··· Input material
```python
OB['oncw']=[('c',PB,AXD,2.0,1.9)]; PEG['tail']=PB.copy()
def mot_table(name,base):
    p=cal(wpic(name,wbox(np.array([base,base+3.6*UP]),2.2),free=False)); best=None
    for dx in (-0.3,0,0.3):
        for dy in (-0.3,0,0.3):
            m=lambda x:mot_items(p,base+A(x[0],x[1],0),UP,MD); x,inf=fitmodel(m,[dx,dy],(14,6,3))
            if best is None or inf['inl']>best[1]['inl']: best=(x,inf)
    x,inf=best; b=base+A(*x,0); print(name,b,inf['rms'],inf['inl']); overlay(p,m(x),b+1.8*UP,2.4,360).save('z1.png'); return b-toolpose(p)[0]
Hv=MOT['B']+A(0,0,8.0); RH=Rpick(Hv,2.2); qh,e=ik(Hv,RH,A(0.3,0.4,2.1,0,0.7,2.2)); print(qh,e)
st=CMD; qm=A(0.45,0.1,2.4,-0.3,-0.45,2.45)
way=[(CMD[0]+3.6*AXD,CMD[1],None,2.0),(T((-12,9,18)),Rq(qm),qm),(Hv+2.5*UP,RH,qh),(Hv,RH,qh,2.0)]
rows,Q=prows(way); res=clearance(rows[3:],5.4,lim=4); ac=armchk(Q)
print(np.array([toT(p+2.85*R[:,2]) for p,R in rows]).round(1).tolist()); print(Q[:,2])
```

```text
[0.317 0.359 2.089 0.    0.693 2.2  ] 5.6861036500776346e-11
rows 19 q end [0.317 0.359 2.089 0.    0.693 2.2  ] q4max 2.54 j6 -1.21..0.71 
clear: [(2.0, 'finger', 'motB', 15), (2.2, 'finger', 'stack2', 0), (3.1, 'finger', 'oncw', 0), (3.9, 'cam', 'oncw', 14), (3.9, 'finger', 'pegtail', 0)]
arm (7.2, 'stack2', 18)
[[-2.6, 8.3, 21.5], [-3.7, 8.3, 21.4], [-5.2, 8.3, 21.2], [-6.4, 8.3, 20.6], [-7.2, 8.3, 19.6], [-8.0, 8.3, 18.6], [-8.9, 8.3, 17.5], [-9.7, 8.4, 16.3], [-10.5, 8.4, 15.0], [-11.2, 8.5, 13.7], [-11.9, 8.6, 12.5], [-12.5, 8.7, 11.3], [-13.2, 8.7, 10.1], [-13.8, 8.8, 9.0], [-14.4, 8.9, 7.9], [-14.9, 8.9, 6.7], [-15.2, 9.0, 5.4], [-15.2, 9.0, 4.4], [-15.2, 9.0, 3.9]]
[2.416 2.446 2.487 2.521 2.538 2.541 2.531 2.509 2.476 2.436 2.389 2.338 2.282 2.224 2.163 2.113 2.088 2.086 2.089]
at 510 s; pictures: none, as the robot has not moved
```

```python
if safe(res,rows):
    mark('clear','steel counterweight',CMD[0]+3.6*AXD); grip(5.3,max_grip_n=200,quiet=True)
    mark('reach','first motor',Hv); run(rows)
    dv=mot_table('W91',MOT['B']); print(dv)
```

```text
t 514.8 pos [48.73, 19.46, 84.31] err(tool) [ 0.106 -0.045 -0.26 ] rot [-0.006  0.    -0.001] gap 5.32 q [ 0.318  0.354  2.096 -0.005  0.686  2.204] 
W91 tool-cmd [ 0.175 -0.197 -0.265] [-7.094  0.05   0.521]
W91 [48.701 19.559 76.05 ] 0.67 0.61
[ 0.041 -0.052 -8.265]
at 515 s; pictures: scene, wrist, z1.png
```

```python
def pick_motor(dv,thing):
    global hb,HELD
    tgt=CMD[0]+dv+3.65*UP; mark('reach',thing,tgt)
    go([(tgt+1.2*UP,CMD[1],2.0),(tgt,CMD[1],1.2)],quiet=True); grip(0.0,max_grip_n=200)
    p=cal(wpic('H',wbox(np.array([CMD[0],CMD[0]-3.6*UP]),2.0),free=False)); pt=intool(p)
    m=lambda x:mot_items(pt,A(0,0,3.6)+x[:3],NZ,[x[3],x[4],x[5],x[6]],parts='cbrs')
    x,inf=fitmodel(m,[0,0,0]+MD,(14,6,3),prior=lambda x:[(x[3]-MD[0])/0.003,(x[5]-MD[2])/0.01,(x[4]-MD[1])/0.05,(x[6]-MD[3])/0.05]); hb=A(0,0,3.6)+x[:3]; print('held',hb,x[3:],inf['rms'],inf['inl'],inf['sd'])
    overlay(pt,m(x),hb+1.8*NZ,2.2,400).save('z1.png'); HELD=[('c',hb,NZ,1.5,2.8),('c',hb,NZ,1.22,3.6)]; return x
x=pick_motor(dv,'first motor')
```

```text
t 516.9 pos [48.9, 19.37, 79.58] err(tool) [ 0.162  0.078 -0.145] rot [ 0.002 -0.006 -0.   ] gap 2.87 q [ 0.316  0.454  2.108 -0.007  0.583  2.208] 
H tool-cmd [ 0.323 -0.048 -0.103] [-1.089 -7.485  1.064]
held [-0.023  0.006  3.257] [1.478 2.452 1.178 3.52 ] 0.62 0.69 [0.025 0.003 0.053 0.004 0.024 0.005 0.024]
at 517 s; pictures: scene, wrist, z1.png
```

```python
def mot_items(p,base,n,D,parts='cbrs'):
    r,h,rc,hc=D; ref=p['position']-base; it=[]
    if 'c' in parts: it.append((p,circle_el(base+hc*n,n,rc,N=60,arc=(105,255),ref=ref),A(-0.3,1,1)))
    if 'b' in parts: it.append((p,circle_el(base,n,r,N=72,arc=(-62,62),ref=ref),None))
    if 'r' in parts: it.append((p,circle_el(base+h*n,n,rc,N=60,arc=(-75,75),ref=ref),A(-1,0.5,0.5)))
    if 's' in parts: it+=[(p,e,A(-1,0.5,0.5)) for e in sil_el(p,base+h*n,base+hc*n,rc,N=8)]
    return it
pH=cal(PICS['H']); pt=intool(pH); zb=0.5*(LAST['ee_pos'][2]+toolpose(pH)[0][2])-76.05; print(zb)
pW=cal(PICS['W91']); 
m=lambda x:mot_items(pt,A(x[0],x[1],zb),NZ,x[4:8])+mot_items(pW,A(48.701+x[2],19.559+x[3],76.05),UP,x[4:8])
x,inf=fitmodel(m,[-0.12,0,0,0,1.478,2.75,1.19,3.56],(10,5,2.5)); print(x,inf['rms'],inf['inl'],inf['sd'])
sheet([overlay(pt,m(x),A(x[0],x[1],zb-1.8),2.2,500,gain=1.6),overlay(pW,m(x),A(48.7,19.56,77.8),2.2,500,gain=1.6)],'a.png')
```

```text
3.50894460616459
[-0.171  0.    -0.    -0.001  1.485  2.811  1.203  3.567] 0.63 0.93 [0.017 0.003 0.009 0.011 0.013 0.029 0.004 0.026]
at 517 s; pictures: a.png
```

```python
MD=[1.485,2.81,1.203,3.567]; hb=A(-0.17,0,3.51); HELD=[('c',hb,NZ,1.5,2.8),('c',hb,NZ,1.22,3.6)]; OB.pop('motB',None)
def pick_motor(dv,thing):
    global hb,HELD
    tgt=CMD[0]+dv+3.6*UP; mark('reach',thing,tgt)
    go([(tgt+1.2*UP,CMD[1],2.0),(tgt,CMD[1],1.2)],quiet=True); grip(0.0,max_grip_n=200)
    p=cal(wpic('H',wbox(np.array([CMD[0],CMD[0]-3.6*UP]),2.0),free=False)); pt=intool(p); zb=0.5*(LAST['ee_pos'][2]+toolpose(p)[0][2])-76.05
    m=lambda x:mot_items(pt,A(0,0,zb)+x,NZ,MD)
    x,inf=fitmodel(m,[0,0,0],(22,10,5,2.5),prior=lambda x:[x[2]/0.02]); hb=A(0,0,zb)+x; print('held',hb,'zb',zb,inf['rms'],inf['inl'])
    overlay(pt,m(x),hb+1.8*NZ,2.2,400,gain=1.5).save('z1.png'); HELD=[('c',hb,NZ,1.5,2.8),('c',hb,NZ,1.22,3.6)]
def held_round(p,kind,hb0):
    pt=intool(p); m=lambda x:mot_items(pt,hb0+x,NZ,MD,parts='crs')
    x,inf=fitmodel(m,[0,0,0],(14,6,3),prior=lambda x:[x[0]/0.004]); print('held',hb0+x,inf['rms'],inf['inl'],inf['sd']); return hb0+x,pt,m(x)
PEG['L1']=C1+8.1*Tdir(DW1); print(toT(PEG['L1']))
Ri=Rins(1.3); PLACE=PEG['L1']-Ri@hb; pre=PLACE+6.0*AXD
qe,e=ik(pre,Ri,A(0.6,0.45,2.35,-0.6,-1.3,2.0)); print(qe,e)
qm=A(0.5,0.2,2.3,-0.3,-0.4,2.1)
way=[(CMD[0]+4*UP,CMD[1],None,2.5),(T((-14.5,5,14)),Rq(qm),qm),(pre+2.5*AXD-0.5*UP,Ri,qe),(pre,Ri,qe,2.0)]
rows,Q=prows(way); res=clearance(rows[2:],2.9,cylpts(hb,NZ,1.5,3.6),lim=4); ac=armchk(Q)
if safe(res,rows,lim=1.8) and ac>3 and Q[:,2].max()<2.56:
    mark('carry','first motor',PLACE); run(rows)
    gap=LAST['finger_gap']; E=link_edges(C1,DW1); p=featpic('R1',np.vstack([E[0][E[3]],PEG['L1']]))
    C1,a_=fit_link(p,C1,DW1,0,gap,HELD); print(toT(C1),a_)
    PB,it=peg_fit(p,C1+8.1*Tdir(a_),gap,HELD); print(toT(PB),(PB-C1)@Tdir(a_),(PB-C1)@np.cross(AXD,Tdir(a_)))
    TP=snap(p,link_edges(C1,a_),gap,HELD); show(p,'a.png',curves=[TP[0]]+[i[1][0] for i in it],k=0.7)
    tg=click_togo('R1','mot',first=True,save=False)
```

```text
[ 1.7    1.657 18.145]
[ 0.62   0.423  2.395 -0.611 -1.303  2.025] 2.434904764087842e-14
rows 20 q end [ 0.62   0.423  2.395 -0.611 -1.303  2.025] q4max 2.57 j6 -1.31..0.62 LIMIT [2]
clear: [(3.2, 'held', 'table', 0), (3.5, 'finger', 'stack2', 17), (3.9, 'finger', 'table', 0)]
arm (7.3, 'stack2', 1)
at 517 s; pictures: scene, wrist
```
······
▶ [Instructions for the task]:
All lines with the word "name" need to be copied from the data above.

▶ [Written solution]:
def mot_table(name,base):
    p=cal(wpic(name,wbox(np.array([base,base+3.6*UP]),2.2),free=False)); best=None
    x,inf=best; b=base+A(*x,0); print(name,b,inf['rms'],inf['inl']); overlay(p,m(x),b+1.8*UP,2.4,360).save('z1.png'); return b-toolpose(p)[0]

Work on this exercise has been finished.